O Observatório de Saúde Mental da Sociedade Portuguesa de Psiquiatria e Saúde Mental realizou um inquérito dirigido essencialmente a atuais e antigos atletas de alto rendimento e as conclusões refletem a “necessidade de repensar novos modelos de estratégia”, sublinhou esta quarta-feira Maria João Heitor, presidente cessante da SPPSM, durante o II Seminário Nacional de Saúde Mental no Desporto de Alta Competição, organizado pela Associação dos Atletas Olímpicos de Portugal. “Queremos normalizar o que se chama saúde mental”, sublinhou Luís Alves Monteiro, presidente desta associação.

Casa cheia no auditório da Academia de Artes do Estoril para o II Seminário Nacional de Saúde Mental no Desporto de Alta Competição, realizado nesta quarta-feira, dia 22 de maio, com organização da Associação dos Atletas Olímpicos de Portugal.
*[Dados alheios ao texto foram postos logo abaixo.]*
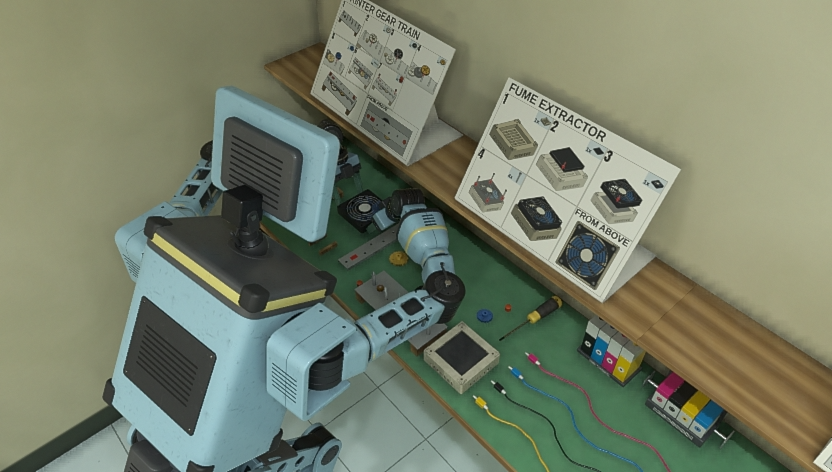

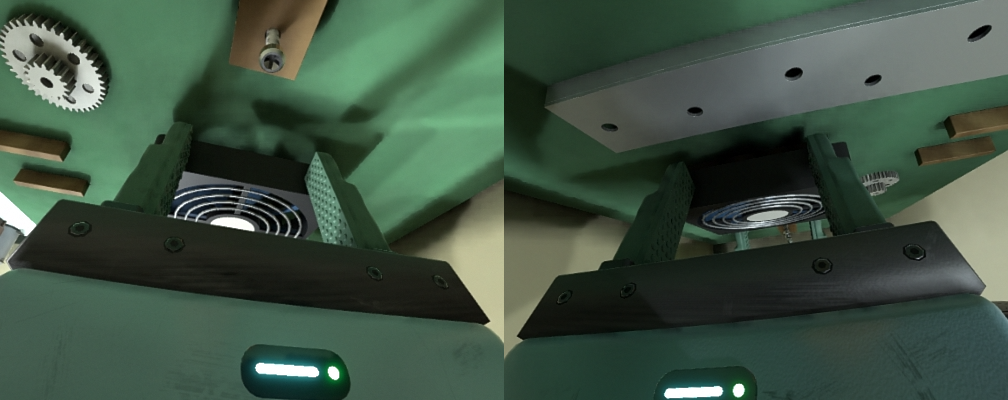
Quantos atletas de alta competição poderão estar com problemas de saúde mental em Portugal e que problemas serão esses? Até há sensivelmente um ano e meio pouco ou nada se sabia sobre esta temática. Foi para responder a esta questão que o Observatório de Saúde Mental da Sociedade Portuguesa de Psiquiatria e Saúde Mental realizou um inquérito dirigido essencialmente a atuais e antigos atletas de alto rendimento.

 

As conclusões foram apresentadas esta quarta-feira no Estoril perante uma plateia onde se contavam nomes como Vítor Pataco, presidente do IPDJ, Maria de Belém Roseira, ex-Ministra da Saúde, Francisco George, presidente da Sociedade Portuguesa de Saúde Pública, Ana Oliveira, Coordenadora do Projeto Olímpico do Benfica, ou ainda atletas como Nelson Évora, Marta Onofre e Mário Aníbal, ex-atleta, agora treinador. Além, claro, de Luís Alves Monteiro, presidente da entidade organizadora, a AAOP.
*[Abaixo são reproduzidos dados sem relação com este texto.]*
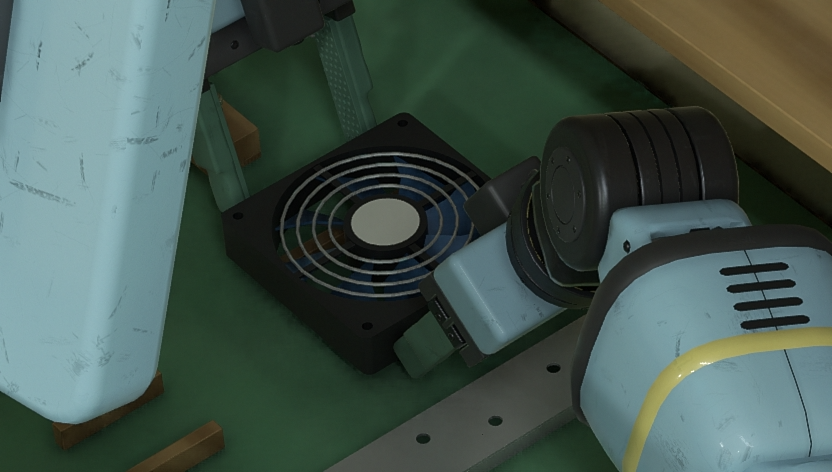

Maria João Heitor, presidente cessante da Sociedade Portuguesa de Psiquiatria e Saúde Mental, divulgou os resultados do inquérito efetuado através de um questionário online aberto a 12 de abril último e válido por um período de 25 dias e vocacionado para a atletas de alta competição maiores de 18 anos, sendo que três em cada quatro inquiridos já estão retirados.
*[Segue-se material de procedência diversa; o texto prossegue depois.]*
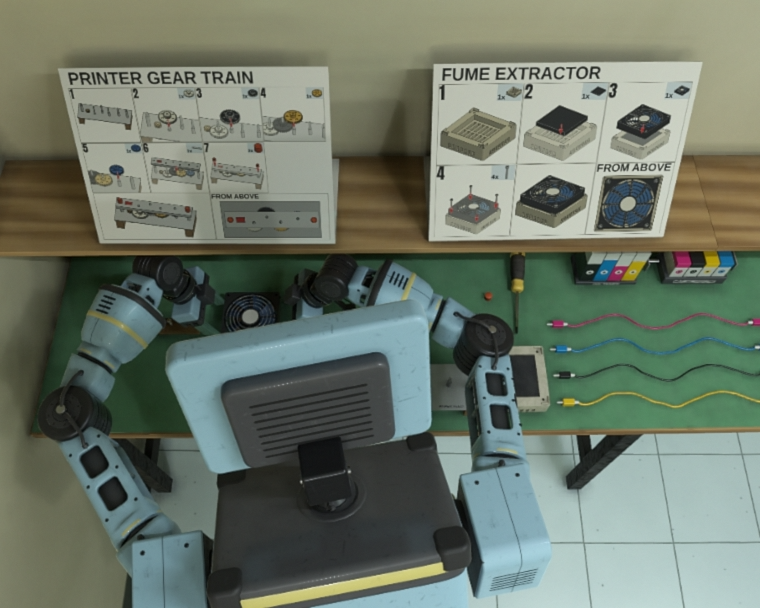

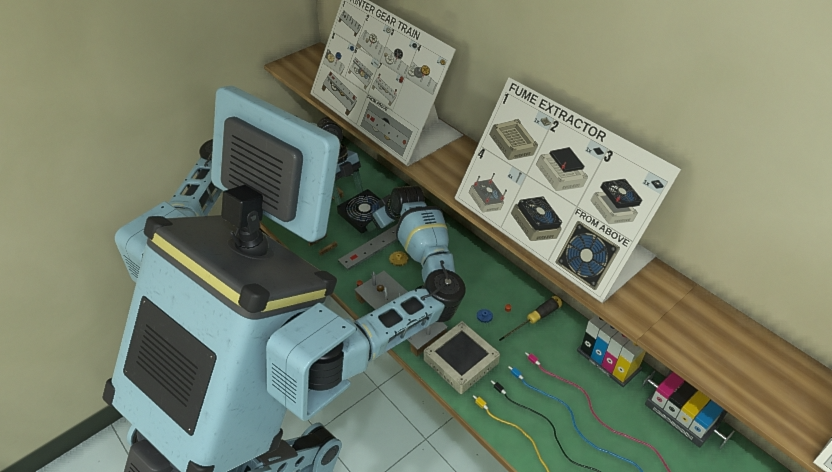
- Houve 173 respondentes, mas somente 147 foram validados. Mais de 60% dos inquiridos têm ensino superior e houve quem tenha iniciado a prática desportiva aos 2 anos.

- 20 % dos inquiridos manifestaram estigma em falar sobre a saúde mental e 30% sublinhou que sofre problemas relacionais.

 

- Mais 50% destacou que dorme menos de 7 horas por dia.

- 9% dos inquiridos revelou ter problemas de “burnout” em fase de competição.

- 15 % revelou que teve ou mantém consumos alcoólicos e 15% deu conta de ter consumido substâncias ilícitas nos últimos 30 dias/mês.

-20% dos inquiridos já teve doença mental diagnosticada, ou ainda a tem.

- Cerca de 30% dos que sofrem/sofreram de doença mental nunca realizaram qualquer tipo de tratamento.

- 30% continua com problemas de saúde mental ativos.

- 7,2% esteve em depressão moderada ou ligeira.

- 7,2% revelou sofrer de ansiedade.

- 9 em cada 10 inquiridos, ou seja 93%, não tem acesso a consultas de psiquiatria. Um terço nunca teve acesso a psicólogo.

- Metade dos atletas inquiridos não teve acesso a nutricionista.

- Mais de 50% dos atletas diz que a fase de transição para o pós-carreira foi momento extremamente stressante.

- Há, ainda assim, uma elevada resiliência, sendo este um dos fatores principais de proteção, 78,9% dos inquiridos a revelar que conseguem lidar bem com questões de stress competitivo.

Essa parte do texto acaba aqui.